In this paper, real-time PCR of sample pools, followed by species-specific PCRs and expert microscopy, has been shown to be an effective surveillance tool. Almost 2% of individuals screened by mass blood examination were positive by PCR, but were microscopy negative when the slides were examined by the local microscopist. Expert microscopists detected parasites in eight of the nine PCR-positive subjects. Thus, a classical mass blood examination would have missed a substantial number of infections.
In this study, expert microscopy was performed on slides from individuals in the positive pools before the second round PCR was done. This enabled some results to be reported the same day the pooled PCR results were obtained. This raises the possibility that PCR and pooling can be used to reduce microscopy time. Local microscopists usually spend only about 10 minutes examining a slide, but, as described above, the sensitivity of local microscopy is low. The sensitivity of expert microscopy is much higher, partially because about 30 minutes are required for an examination. If an expert microscopist were to examine all 475 slides, it would take ~237.5 hours. However, using the results of the pooled PCR as a guide, the experts had to examine 32 slides (eight pools), taking ~16 hours. This is much less than the time spent by the local microscopist examining all 475 slides (~80 hours). After pooled PCR and expert microscopy, results were reported as quickly as 48 hours after blood was drawn. Thus, a combination of PCR pooling and expert microscopy might be an appropriate surveillance tool.
The study has two limitations. First, expert microscopy was only performed on PCR-positive pools, so the true sensitivity and specificity of real-time PCR cannot be calculated. Second, only about half of the village residents participated in the survey, so the true malaria prevalence may be different.

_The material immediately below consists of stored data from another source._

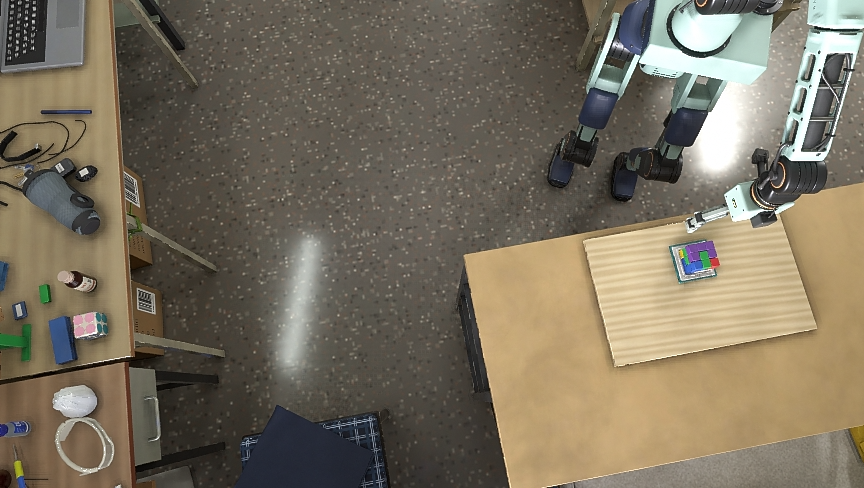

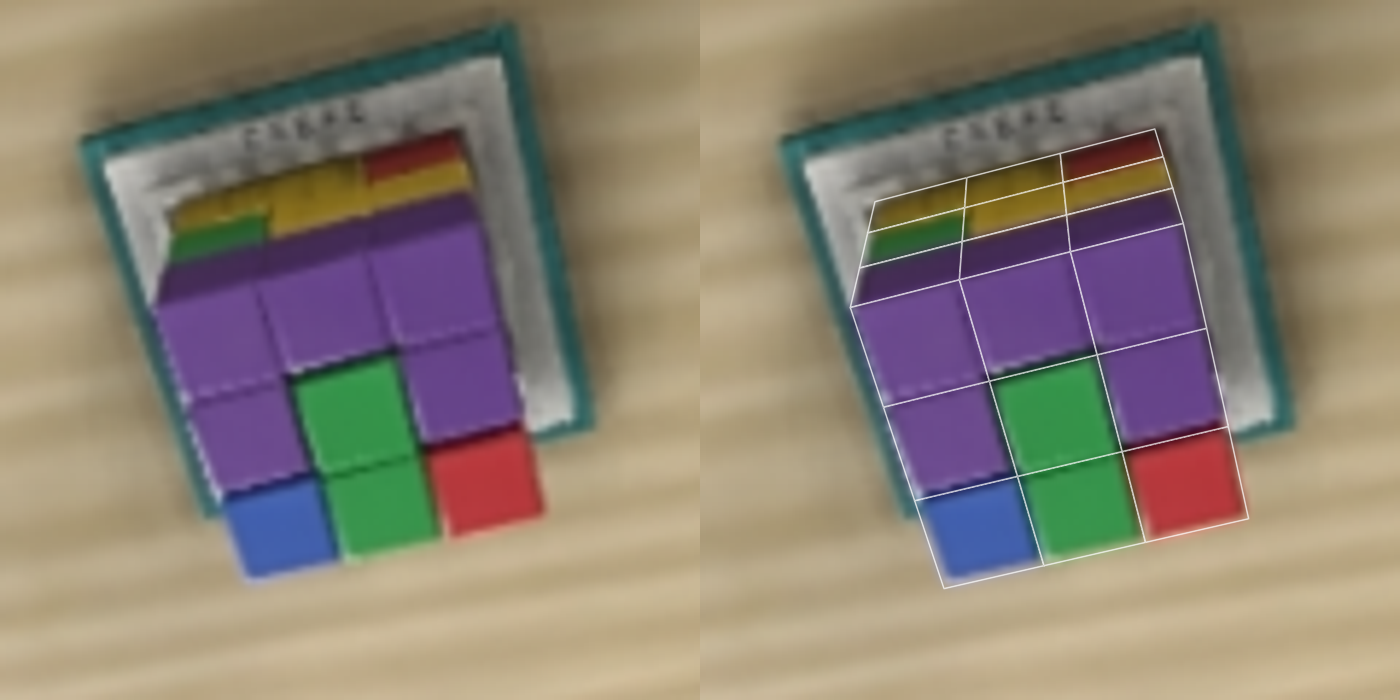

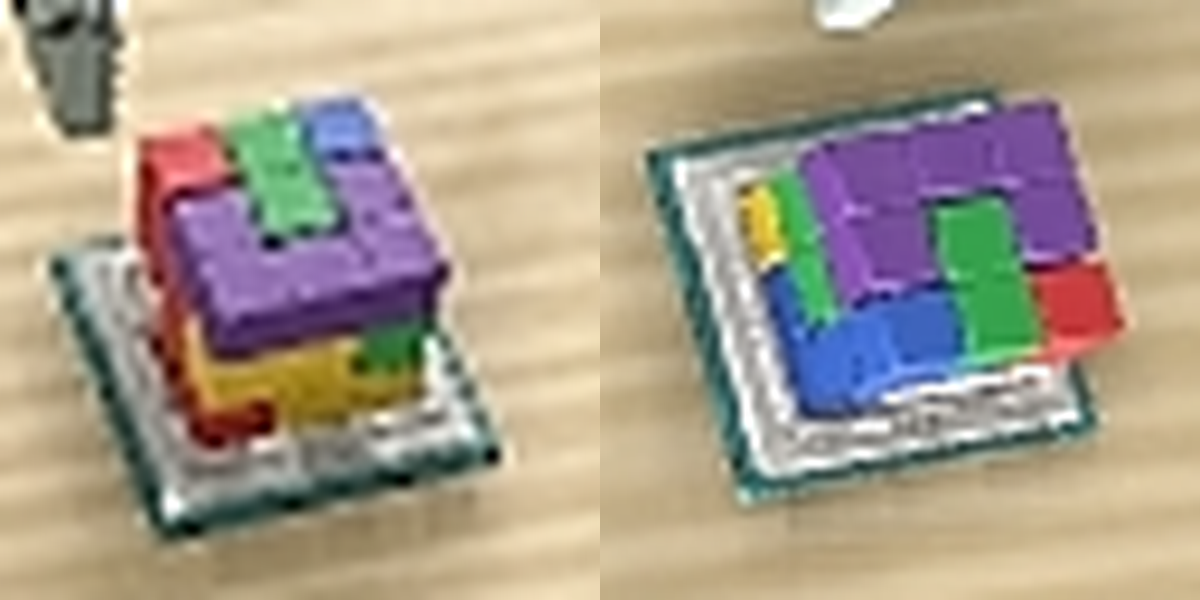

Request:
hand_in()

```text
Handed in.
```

Of particular interest was the observation that none of the infected individuals contained gametocytes in their blood. This was also true in the previous study in Trat (Rogawski et al., unpublished results). This has implications for understanding malaria transmission. In a previous study in Mae Hong Son , infectivity was closely associated with the presence of gametocytes in the blood. The results presented here suggest that the prevalent asymptomatic infections may not be major infectious reservoirs at the time of the survey. However, it is possible that many of these asymptomatic infections represent early stage infections. Thus, the true value of PCR-based surveillance might be in early detection and prevention of disease and subsequent mosquito infectivity. On the other hand, it is also possible that many of these infections might clear parasitaemia, just as patient 88 appeared to do.
In summary, this paper shows that pooling and real-time PCR, combined with expert microscopy is rapid and cost-effective and is superior to local microscopy in detection of infections. It might serve an important role in efforts to eliminate malaria in low-transmission settings.